I’m using the Core library in a project, and recently when I upgraded my OCaml from 4.08.1 to 4.10.0, plenty of compilation errors suddenly appear for comparison expressions like: if (xs = []) then ... or if (x = true) then ...
I saw that this change was discussed in this thread about monomorphic comparison operators in Base, but did not expect that Core would make it a default behavior.
So I’d like to ask since which version that Core removed such polymorphic comparison operators?
(I couldn’t find it in release notes of Core)
Also, if I define a sum type like type ternary = True | False | Unkn, what will be a correct way to write if (x = True) then ... (which is allowed in the new Core)?
I can temporarily fix by writing if (x == True) then ..., but using == doesn’t seem correct, since == is about comparing physical objects…
Thanks for spending your time to check my question.
The change was announced in [ANN] v0.13 release of Jane Street packages, although unfortunately it doesn’t look like the CHANGES.md file was updated in the repo. I would consider the thread to be the canonical announcement.
Here’s a few suggestions:
Define equality/compare functions using ppx_compare
type ternary = True | False | Unkn [@@deriving equal]
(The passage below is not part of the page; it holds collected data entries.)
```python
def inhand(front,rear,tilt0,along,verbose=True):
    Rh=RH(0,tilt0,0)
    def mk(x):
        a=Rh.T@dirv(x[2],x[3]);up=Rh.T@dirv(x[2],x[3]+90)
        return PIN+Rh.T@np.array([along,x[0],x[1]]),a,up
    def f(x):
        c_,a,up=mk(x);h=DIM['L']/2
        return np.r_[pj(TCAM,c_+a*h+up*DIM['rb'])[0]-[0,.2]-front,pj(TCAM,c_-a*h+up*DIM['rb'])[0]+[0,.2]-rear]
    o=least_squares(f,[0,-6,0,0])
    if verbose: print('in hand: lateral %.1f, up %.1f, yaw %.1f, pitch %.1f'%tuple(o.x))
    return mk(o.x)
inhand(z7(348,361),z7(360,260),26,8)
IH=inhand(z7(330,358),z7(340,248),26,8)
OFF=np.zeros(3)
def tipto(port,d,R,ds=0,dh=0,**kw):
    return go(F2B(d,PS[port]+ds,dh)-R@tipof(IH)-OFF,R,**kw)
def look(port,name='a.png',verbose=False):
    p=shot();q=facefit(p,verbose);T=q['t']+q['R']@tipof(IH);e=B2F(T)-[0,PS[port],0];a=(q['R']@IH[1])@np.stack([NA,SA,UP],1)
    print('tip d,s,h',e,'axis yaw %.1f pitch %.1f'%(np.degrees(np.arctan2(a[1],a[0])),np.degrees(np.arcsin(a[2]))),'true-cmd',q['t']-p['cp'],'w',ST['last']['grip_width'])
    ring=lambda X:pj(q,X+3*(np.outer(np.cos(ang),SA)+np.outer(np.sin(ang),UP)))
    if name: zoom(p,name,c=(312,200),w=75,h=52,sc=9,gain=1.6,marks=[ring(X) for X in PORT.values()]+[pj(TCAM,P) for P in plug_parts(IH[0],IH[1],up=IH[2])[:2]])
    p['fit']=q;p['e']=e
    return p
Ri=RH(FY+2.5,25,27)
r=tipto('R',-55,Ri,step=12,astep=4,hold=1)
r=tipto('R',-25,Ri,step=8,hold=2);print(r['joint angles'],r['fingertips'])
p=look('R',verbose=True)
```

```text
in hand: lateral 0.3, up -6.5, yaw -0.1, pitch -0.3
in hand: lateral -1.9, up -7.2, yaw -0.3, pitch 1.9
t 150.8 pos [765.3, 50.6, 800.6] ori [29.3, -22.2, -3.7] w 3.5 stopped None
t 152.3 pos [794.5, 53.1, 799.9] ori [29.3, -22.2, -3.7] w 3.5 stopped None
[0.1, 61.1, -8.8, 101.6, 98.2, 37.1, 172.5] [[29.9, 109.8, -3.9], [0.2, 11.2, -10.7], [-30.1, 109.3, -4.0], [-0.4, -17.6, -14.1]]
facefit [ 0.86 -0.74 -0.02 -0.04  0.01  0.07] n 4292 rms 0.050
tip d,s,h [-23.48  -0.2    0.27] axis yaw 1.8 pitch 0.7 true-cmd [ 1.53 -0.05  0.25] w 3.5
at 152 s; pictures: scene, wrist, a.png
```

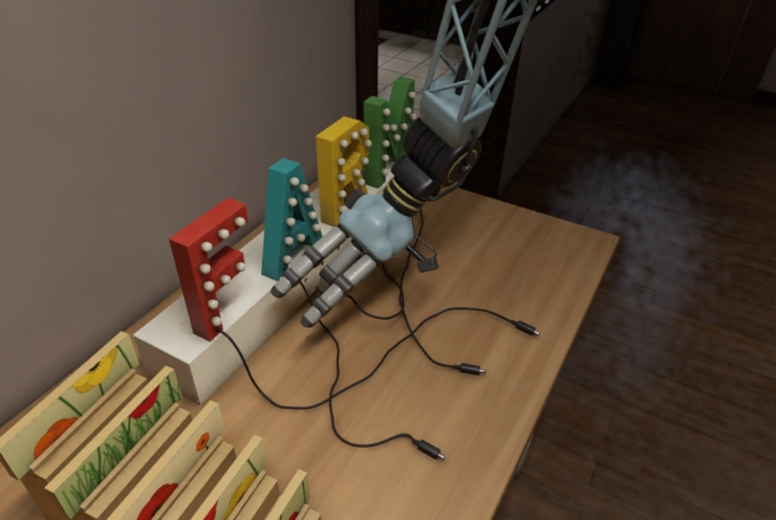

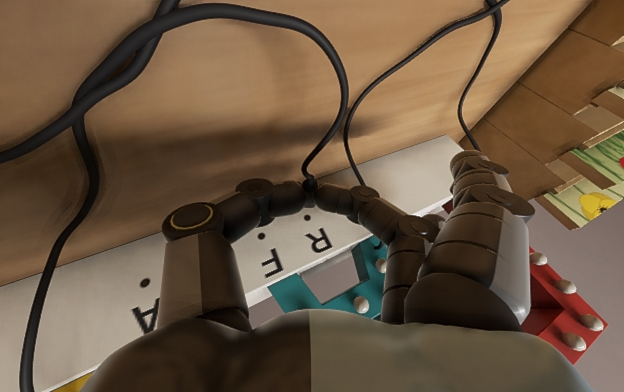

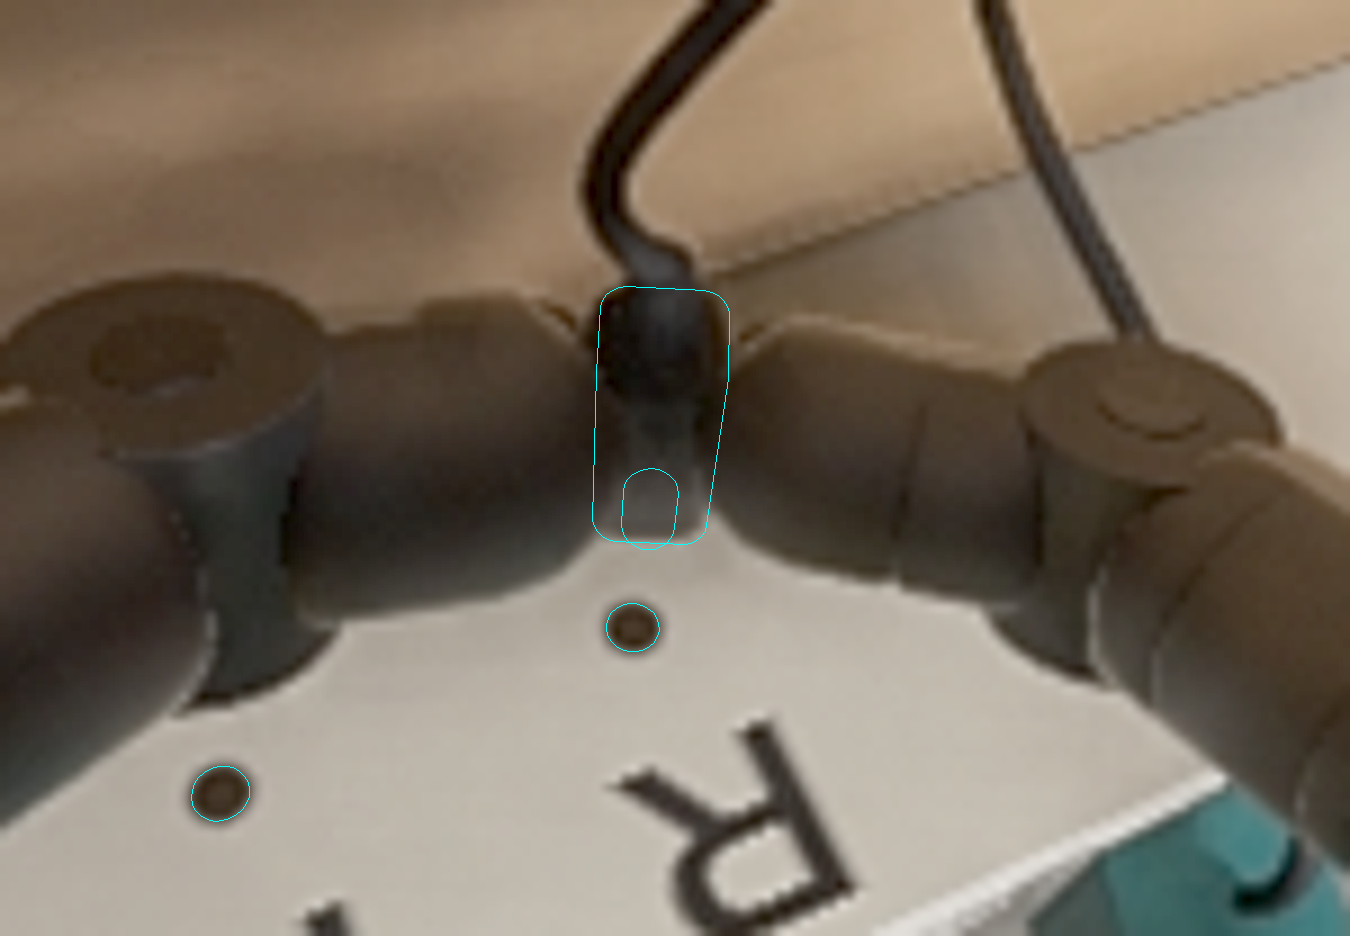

let f x = if (equal_ternary x True) then ...
Define equality/compare functions manually
let equal_ternary t1 t2 =
match t1, t2 with
| True, True | False, False | Unkn, Unkn -> true
| _ -> false
Explicitly request polymorphic comparison operators using the Poly module:
That depends on which preprocessor you are using. [@@deriving equal] comes from ppx_compare, whereas [@@deriving eq] comes from ppx_deriving. Base/Core and the like have better support for the former, which is a Jane Street project, although you can feel free to use the latter—the naming conventions are different, so it may not be as convenient.